J’ai découvert grâce à Google Earth que cet endroit portait un nom : Hiddenvlei.

La dune que j’avais choisie mesure 200 mètres environ (mesurés a posteriori au GPS) : elle ne fait donc pas partie des hautes dunes de Sesriem. Il m’a fallu une heure pour la gravir et j’ai trouvé l’ascension assez éprouvante, car le sable était mou même en progressant le long de la crête. Le vent s’est en outre levé pendant la seconde moitié de l’ascension et j’ai alors évité de sortir le gros appareil argentique (dont c’était pourtant le dernier voyage). Mes compagnons ont atteint le pied de la dune quand j’arrivais en haut, mais aucun d’eux n’en a tenté l’ascension.GE

Ascension par la crête d’une dune de Sossusvlei, le 1er janvier 2007

La redescente de la dune est beaucoup plus facile (et plus jouissive !) que la montée. En seulement cinq minutes j’étais en bas. J’ai à nouveau photographié la vallée d’Hiddenvlei, dont l’éclairage avait totalement changé. Puis je suis retourné au véhicule en empruntant le même chemin qu’à l’aller (le vent avait presque entièrement effacé mes traces).

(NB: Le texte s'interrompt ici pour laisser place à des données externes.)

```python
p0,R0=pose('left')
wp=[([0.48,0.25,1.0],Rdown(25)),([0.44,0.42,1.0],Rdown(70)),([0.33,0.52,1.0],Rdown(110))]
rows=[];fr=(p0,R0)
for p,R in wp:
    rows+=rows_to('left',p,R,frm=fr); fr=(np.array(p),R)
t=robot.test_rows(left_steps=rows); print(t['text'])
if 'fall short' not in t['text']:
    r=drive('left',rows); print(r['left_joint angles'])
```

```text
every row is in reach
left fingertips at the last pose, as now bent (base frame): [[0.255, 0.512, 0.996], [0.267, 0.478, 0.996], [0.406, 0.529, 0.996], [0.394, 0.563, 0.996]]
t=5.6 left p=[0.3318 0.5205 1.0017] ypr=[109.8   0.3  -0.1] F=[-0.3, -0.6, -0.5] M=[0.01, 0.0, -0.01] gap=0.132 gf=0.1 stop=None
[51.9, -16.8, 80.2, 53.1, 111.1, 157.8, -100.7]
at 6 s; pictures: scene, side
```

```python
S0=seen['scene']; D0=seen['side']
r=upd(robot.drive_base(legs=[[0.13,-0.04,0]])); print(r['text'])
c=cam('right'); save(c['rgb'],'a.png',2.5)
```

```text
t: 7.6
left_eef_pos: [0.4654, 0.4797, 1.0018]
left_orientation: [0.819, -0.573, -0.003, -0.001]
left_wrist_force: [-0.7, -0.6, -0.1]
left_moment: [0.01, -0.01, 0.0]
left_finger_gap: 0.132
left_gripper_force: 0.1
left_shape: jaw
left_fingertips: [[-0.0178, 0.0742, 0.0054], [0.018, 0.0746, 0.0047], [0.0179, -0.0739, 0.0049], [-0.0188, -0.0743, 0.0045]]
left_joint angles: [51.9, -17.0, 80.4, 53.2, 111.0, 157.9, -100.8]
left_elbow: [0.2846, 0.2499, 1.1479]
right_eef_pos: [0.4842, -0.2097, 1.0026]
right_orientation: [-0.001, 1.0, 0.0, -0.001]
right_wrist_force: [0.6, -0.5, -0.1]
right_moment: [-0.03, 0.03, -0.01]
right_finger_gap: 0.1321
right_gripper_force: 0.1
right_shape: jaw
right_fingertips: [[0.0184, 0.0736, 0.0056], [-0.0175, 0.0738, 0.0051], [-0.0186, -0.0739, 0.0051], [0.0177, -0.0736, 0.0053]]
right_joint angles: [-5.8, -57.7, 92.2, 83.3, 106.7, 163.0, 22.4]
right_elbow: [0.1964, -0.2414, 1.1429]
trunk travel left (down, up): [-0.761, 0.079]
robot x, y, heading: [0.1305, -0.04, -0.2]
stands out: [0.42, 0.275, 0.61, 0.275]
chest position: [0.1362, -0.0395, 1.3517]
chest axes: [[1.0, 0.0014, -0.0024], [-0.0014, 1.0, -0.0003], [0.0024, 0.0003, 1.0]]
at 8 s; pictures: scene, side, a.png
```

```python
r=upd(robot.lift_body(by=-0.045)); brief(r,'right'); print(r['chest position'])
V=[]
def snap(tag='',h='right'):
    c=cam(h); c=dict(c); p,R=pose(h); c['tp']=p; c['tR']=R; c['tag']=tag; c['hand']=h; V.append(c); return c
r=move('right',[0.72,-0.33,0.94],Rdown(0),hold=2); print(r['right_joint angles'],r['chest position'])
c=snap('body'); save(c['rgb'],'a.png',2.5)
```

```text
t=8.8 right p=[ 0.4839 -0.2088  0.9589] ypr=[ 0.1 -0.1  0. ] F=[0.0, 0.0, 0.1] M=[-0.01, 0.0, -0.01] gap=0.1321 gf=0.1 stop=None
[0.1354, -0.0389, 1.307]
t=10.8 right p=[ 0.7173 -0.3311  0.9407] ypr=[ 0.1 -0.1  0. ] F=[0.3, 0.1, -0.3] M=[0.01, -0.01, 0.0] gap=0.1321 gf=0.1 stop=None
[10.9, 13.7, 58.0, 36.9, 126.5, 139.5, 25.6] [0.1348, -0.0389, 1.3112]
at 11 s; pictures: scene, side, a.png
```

La grande dune vue du bas, le 1er janvier 2007

Le voyage se terminait là : nous sommes rentrés à Windhoek par des pistes secondaires (le col de Remkoogte, Klein Aub puis Rehoboth). Pendant le pique-nique on nous a montré de loin le fameux arbre à carquois, emblématique de la Namibie, mais je n’ai pas pu le photographier. Après une dernière nuit en Afrique (dans un hôtel protégé par une porte blindée à serrure électronique) nous avons repris l’avion pour la France.